Tuesday, March 17, 2009

Holtan-Hartwig et al. 2002

Holtan-Hartwig L, Dörsch P, Bakken LR. 2002. Low temperature control of soil denitrifying communities: kinetics of N2O production and reduction. Soil Biology & Biochemistry 34: 1797-1806.

These authors measured the activation energies of N2O production and reduction in soils taken from agricultural settings in Finland, Sweden, and Germany. The underlying observation is that temperate soils show an unexpectedly large emission profile of N2O in late winter and early spring. Other authors have attributed this release to freeze-thaw effects, such as release of N2O trapped in frozen soils. Differences in activation energies could also explain these observations if these activation energies are asymmetrical at low temperatures, such that the activation energy of N2O reduction is much higher than that for N2O production.

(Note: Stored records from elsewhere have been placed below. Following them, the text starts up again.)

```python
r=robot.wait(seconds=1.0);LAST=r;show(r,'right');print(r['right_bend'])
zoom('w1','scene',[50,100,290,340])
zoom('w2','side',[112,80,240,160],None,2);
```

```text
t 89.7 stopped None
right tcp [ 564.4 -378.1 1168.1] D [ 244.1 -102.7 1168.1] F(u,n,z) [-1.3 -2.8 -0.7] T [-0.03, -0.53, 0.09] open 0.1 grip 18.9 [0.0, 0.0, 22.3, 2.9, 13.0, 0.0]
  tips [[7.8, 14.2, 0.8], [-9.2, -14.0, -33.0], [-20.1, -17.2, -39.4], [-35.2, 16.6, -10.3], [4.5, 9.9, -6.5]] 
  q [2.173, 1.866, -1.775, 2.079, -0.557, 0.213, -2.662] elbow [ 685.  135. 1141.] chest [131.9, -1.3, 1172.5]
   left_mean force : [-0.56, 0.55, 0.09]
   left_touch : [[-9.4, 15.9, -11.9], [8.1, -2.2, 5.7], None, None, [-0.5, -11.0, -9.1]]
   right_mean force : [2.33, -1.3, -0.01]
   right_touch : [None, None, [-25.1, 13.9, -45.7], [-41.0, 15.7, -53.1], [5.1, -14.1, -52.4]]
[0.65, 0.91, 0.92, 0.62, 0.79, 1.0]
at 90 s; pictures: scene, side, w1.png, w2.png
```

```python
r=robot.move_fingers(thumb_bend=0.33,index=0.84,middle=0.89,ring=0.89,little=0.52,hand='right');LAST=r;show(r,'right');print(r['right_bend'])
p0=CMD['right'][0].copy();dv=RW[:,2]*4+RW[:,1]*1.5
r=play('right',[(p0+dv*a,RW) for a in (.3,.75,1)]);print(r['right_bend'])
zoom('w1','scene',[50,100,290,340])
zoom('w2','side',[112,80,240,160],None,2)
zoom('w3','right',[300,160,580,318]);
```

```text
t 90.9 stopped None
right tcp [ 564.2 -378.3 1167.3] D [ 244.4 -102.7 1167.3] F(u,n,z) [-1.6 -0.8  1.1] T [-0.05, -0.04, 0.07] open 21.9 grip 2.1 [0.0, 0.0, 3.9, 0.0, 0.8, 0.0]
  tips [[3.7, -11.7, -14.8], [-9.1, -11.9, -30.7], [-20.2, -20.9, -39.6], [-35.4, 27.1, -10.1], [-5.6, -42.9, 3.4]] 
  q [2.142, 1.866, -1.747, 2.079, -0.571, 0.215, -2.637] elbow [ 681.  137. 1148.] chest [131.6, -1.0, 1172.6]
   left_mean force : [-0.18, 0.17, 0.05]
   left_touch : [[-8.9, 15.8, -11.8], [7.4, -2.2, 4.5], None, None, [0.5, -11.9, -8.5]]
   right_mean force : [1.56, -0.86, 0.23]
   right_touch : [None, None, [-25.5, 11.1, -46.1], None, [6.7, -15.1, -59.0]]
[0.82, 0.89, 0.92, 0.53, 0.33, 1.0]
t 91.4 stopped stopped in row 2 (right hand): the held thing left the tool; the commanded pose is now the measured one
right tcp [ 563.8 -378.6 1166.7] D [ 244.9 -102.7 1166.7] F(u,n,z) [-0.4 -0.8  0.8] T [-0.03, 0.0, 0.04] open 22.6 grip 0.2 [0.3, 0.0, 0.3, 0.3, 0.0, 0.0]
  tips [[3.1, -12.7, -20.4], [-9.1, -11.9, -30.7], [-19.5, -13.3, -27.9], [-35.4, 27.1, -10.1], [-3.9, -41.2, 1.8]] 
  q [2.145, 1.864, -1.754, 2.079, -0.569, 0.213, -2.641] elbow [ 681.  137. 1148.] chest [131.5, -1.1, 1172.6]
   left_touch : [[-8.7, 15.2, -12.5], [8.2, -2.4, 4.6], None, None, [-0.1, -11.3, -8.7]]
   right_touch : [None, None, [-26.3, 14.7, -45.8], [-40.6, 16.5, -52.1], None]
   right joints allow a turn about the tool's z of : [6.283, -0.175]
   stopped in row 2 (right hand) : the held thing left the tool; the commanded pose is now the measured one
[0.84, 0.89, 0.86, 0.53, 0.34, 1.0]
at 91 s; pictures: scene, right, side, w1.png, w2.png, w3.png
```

N2O is both a greenhouse gas and an ozone-layer depleter. From soils, it is produced in the penultimate step in a series of reactions known collectively as the denitrification pathway: these reactions when run to completion convert nitrate (NO3-) to N2. N2 of course represents a net loss of nitrogen from an ecosystem, since it is no longer available to organisms. However, N2 is utterly harmless, while N2O has important physical effects on the atmosphere. The basic biochemistry and temperature response of this pathway is described in Firestone (1982).

Another underlying observation for this study is that the product ratio of N2O/N2 increases with decreasing temperature; in other words, proportionally more N2O is released from the system compared to N2. If N2O reduction (to N2) has a higher activation energy than N2O production (from NO), this would explain this observation. Another possibility is that the enzyme responsible for N2O reduction is strongly inhibited at some critical low temperature threshold.

The laboratory analyses carried out for this paper are strongly divergent from field conditions, involving anaerobic slurries with an excess of electron acceptors and the removal of NO3-. However, the differences observed between the different soils support other conclusions that N2O emissions from soils varies strongly with soil types and soil sources.

Previously reported activation energies for NO3- loss by denitrification range between about 41 and 89 kJ/mol; a similar range of activation energies was found here for both N2O production and reduction. This suggests that asymmetrical activation energies are not driving the observed changes in N2O flux by season. It seems temperatures close to 0ºC represent a particular challenge to the microbial communities of these soils, but the nature of this challenge remains unclear – this study did not examine community dynamics in any detail. Some details of the methods of preparing soils used here may be important in this regard.

Another possibility, not mutually exclusive with this threshold effect, is that strong decreases in metabolic rates at low temperatures (60-70% per 10ºC) combined with weak decreases in N2O diffusion rates (20-25% per 10ºC in water) allow N2O to escape the biological pathway as temperatures approach zero.

This paper was recommended to me by Dr. Steven Siciliano, as a guide to some of the calculations and comparisons we are doing with soils and greenhouse gases (including N2O) from Alexandra Fjord.